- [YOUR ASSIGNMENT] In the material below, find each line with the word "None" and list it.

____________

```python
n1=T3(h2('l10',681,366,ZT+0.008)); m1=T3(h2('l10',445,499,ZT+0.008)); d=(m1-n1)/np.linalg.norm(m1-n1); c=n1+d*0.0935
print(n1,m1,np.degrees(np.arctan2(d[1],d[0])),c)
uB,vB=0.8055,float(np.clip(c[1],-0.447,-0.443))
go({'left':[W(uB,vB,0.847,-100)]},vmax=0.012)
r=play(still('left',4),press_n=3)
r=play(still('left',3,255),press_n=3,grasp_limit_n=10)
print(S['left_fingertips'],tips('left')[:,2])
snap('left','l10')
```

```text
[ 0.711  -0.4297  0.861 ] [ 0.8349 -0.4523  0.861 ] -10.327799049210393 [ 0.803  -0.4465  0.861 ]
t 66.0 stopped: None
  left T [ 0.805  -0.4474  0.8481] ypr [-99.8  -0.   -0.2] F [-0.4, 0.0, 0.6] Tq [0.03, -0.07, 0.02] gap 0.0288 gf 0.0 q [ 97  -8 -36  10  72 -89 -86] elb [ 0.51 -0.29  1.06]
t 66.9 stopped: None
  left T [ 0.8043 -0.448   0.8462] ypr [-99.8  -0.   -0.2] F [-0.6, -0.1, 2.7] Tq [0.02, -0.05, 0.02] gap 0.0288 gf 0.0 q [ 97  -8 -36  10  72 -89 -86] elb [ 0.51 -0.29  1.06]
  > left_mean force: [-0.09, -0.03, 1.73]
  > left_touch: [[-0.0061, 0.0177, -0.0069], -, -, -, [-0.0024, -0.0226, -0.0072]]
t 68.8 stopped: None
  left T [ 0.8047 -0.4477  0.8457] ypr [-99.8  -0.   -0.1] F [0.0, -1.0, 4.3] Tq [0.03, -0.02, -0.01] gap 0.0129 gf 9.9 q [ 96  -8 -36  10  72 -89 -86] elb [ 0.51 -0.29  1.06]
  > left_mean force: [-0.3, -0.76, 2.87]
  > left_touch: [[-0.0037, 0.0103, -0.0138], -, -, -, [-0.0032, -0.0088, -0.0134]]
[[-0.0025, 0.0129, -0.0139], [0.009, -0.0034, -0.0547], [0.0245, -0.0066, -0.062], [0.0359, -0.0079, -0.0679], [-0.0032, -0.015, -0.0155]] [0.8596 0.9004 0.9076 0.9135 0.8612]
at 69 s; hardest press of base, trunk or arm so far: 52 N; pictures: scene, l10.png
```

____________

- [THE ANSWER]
t 66.0 stopped: None
t 66.9 stopped: None
t 68.8 stopped: None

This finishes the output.